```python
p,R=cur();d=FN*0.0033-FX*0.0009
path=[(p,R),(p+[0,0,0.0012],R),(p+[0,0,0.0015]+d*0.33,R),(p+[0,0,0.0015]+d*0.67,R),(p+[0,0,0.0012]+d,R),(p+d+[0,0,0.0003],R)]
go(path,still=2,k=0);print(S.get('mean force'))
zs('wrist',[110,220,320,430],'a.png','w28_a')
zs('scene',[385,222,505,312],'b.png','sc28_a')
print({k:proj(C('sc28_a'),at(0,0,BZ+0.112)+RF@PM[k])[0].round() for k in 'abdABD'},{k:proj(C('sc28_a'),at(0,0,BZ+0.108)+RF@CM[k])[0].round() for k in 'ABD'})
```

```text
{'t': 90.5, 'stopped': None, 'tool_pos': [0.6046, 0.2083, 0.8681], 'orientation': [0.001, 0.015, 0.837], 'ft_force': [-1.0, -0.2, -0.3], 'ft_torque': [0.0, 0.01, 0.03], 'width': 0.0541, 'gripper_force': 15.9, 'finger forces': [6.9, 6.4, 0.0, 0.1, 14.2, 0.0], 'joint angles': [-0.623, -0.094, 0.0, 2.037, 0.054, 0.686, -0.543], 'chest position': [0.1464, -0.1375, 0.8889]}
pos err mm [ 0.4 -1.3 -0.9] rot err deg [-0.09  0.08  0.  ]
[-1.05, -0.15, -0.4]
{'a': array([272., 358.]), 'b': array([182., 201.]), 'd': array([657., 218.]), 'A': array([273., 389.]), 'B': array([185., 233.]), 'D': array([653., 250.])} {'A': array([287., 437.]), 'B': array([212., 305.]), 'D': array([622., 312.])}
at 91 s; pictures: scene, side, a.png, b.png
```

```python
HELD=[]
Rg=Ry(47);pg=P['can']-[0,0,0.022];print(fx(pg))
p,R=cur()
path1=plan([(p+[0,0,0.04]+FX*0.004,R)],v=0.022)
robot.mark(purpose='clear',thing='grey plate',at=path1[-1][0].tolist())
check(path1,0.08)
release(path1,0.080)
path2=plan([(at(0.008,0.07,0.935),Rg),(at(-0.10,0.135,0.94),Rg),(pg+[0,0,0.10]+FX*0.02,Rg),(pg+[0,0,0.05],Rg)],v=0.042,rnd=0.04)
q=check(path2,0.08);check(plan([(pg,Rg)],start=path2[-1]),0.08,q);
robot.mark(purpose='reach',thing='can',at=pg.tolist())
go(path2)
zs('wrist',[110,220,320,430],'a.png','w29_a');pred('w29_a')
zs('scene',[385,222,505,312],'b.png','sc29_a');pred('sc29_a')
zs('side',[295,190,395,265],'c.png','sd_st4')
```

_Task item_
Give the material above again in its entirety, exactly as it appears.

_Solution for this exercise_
```python
p,R=cur();d=FN*0.0033-FX*0.0009
path=[(p,R),(p+[0,0,0.0012],R),(p+[0,0,0.0015]+d*0.33,R),(p+[0,0,0.0015]+d*0.67,R),(p+[0,0,0.0012]+d,R),(p+d+[0,0,0.0003],R)]
go(path,still=2,k=0);print(S.get('mean force'))
zs('wrist',[110,220,320,430],'a.png','w28_a')
zs('scene',[385,222,505,312],'b.png','sc28_a')
print({k:proj(C('sc28_a'),at(0,0,BZ+0.112)+RF@PM[k])[0].round() for k in 'abdABD'},{k:proj(C('sc28_a'),at(0,0,BZ+0.108)+RF@CM[k])[0].round() for k in 'ABD'})
```

```text
{'t': 90.5, 'stopped': None, 'tool_pos': [0.6046, 0.2083, 0.8681], 'orientation': [0.001, 0.015, 0.837], 'ft_force': [-1.0, -0.2, -0.3], 'ft_torque': [0.0, 0.01, 0.03], 'width': 0.0541, 'gripper_force': 15.9, 'finger forces': [6.9, 6.4, 0.0, 0.1, 14.2, 0.0], 'joint angles': [-0.623, -0.094, 0.0, 2.037, 0.054, 0.686, -0.543], 'chest position': [0.1464, -0.1375, 0.8889]}
pos err mm [ 0.4 -1.3 -0.9] rot err deg [-0.09  0.08  0.  ]
[-1.05, -0.15, -0.4]
{'a': array([272., 358.]), 'b': array([182., 201.]), 'd': array([657., 218.]), 'A': array([273., 389.]), 'B': array([185., 233.]), 'D': array([653., 250.])} {'A': array([287., 437.]), 'B': array([212., 305.]), 'D': array([622., 312.])}
at 91 s; pictures: scene, side, a.png, b.png
```

```python
HELD=[]
Rg=Ry(47);pg=P['can']-[0,0,0.022];print(fx(pg))
p,R=cur()
path1=plan([(p+[0,0,0.04]+FX*0.004,R)],v=0.022)
robot.mark(purpose='clear',thing='grey plate',at=path1[-1][0].tolist())
check(path1,0.08)
release(path1,0.080)
path2=plan([(at(0.008,0.07,0.935),Rg),(at(-0.10,0.135,0.94),Rg),(pg+[0,0,0.10]+FX*0.02,Rg),(pg+[0,0,0.05],Rg)],v=0.042,rnd=0.04)
q=check(path2,0.08);check(plan([(pg,Rg)],start=path2[-1]),0.08,q);
robot.mark(purpose='reach',thing='can',at=pg.tolist())
go(path2)
zs('wrist',[110,220,320,430],'a.png','w29_a');pred('w29_a')
zs('scene',[385,222,505,312],'b.png','sc29_a');pred('sc29_a')
zs('side',[295,190,395,265],'c.png','sd_st4')
```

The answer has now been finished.